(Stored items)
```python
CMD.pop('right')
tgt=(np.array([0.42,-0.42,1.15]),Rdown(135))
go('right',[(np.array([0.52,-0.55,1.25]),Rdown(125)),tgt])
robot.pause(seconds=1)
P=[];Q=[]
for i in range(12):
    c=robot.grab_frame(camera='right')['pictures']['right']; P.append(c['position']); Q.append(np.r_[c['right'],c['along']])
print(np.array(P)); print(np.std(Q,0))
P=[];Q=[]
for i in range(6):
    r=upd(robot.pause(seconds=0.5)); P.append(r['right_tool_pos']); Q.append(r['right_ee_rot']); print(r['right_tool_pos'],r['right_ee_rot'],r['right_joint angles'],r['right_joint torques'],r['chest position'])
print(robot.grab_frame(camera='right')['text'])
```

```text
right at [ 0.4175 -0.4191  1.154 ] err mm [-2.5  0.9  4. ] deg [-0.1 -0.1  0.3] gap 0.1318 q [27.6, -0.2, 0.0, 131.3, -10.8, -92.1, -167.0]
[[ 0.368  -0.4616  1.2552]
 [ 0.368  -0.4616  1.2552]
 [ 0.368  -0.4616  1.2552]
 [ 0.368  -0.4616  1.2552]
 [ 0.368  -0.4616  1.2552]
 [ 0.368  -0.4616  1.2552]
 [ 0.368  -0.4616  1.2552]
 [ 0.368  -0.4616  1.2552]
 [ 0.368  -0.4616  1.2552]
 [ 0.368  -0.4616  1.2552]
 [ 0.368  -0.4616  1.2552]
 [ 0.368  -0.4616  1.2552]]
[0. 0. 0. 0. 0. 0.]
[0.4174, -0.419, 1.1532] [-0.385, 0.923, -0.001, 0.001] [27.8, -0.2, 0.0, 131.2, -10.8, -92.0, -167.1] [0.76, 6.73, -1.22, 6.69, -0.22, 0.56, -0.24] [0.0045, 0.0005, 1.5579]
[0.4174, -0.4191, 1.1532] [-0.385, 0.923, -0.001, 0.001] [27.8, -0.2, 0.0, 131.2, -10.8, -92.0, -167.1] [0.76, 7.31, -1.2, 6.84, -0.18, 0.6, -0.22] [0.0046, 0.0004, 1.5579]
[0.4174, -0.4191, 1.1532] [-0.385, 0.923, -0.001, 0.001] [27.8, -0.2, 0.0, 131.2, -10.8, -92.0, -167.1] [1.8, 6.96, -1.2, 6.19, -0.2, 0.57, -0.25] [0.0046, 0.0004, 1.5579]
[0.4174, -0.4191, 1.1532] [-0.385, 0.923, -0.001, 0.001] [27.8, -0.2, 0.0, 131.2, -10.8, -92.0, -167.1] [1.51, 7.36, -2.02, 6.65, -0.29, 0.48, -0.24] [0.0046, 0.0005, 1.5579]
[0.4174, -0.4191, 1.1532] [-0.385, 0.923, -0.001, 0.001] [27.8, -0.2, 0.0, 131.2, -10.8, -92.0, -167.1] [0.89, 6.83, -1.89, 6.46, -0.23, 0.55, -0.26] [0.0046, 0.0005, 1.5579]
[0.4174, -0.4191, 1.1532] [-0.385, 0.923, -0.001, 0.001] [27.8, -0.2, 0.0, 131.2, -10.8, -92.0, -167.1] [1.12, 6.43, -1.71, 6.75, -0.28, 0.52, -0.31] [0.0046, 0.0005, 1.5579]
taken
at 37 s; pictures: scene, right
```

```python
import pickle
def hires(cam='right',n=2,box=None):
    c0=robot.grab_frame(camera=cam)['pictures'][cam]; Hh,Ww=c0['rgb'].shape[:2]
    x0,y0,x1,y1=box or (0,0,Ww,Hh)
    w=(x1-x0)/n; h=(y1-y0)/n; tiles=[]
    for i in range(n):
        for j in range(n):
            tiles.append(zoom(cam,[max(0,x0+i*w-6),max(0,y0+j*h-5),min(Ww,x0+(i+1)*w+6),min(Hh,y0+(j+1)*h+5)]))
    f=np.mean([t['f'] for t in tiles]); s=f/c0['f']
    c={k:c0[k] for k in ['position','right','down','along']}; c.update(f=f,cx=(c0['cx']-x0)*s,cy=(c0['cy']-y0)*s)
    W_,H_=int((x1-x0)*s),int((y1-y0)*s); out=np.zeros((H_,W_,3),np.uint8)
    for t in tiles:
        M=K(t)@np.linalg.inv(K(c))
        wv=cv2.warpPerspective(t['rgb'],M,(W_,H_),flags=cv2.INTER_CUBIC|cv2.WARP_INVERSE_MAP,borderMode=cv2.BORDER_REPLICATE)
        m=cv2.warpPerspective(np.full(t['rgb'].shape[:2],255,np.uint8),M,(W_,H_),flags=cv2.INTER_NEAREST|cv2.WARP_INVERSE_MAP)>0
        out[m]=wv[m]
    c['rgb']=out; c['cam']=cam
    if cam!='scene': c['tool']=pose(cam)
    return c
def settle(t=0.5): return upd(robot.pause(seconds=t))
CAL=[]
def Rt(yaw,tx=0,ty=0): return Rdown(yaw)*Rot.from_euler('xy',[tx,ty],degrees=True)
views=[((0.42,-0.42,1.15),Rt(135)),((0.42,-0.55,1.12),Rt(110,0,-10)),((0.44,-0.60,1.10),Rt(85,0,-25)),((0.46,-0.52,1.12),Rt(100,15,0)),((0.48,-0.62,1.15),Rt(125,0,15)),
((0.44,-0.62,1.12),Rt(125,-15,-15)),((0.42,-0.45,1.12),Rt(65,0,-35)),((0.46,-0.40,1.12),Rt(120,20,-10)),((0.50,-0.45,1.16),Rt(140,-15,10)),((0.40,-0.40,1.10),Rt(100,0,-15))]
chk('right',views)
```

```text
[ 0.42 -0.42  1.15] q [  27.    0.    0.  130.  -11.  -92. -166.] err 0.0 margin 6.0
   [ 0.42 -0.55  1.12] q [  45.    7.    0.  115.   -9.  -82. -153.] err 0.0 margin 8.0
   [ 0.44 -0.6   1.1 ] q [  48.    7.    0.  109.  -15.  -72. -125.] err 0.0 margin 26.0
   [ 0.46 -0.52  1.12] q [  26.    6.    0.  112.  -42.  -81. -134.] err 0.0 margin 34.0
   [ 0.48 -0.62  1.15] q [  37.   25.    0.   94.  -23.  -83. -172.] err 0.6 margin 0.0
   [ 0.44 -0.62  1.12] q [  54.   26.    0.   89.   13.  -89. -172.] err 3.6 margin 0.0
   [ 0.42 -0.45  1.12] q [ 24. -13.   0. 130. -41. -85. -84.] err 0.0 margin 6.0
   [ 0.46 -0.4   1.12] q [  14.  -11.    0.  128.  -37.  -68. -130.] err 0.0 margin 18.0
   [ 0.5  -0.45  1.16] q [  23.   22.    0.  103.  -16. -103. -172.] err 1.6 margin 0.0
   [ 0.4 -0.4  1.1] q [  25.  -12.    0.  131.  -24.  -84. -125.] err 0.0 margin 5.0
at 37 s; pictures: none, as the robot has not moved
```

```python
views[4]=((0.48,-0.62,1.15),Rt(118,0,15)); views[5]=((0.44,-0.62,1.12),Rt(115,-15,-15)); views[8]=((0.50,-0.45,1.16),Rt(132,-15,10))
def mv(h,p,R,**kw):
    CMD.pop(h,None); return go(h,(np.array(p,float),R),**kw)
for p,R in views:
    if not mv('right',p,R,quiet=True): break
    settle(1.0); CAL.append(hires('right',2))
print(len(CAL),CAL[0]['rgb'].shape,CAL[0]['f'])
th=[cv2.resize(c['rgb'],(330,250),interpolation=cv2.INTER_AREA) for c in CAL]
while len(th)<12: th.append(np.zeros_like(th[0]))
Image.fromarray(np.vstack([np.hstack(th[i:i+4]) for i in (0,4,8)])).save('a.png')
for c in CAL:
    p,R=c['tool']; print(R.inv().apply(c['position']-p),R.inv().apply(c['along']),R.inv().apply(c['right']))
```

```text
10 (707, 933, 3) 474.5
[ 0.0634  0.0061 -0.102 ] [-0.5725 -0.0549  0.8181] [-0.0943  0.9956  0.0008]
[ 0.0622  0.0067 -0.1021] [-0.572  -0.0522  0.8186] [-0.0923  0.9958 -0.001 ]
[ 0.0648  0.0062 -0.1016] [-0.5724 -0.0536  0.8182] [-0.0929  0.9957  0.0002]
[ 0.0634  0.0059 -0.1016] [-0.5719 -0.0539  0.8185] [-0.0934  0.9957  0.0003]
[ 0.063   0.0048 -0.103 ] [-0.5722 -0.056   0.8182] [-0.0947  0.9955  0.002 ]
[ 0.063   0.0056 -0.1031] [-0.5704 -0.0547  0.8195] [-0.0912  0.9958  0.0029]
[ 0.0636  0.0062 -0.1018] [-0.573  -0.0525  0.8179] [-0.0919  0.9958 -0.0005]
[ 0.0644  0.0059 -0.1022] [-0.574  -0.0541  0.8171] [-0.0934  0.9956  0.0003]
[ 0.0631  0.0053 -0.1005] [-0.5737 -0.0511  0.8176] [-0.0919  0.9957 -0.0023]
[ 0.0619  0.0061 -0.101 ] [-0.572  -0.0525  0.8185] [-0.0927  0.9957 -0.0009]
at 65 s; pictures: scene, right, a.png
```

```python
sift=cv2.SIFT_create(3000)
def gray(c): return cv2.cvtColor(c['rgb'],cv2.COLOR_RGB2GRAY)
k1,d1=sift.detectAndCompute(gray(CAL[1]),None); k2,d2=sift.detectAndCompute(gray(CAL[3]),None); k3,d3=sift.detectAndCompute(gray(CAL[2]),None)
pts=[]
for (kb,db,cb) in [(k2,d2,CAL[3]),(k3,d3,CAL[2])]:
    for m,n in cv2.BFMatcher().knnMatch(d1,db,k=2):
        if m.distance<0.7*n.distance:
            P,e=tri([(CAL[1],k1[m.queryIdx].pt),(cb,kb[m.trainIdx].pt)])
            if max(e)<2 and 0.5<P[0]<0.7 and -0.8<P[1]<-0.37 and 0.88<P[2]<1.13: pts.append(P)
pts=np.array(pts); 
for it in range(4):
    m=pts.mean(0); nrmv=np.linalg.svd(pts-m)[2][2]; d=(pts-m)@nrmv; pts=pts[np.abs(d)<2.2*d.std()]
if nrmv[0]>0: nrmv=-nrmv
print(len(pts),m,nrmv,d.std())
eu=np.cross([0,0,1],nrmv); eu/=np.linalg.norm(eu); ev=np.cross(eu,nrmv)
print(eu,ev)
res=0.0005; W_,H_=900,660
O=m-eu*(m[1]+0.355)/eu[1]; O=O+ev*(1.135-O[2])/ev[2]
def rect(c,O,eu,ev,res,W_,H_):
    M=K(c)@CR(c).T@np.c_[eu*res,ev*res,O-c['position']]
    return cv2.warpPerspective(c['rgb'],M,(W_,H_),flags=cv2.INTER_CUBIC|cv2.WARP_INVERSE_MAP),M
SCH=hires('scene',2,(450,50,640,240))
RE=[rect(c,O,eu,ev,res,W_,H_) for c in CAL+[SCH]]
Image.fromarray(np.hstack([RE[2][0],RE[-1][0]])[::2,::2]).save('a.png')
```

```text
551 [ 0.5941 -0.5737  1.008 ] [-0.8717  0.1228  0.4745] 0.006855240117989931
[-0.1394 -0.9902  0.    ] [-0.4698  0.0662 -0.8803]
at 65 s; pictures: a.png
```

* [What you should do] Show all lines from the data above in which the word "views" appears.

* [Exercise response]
views=[((0.42,-0.42,1.15),Rt(135)),((0.42,-0.55,1.12),Rt(110,0,-10)),((0.44,-0.60,1.10),Rt(85,0,-25)),((0.46,-0.52,1.12),Rt(100,15,0)),((0.48,-0.62,1.15),Rt(125,0,15)),
chk('right',views)
views[4]=((0.48,-0.62,1.15),Rt(118,0,15)); views[5]=((0.44,-0.62,1.12),Rt(115,-15,-15)); views[8]=((0.50,-0.45,1.16),Rt(132,-15,10))
for p,R in views:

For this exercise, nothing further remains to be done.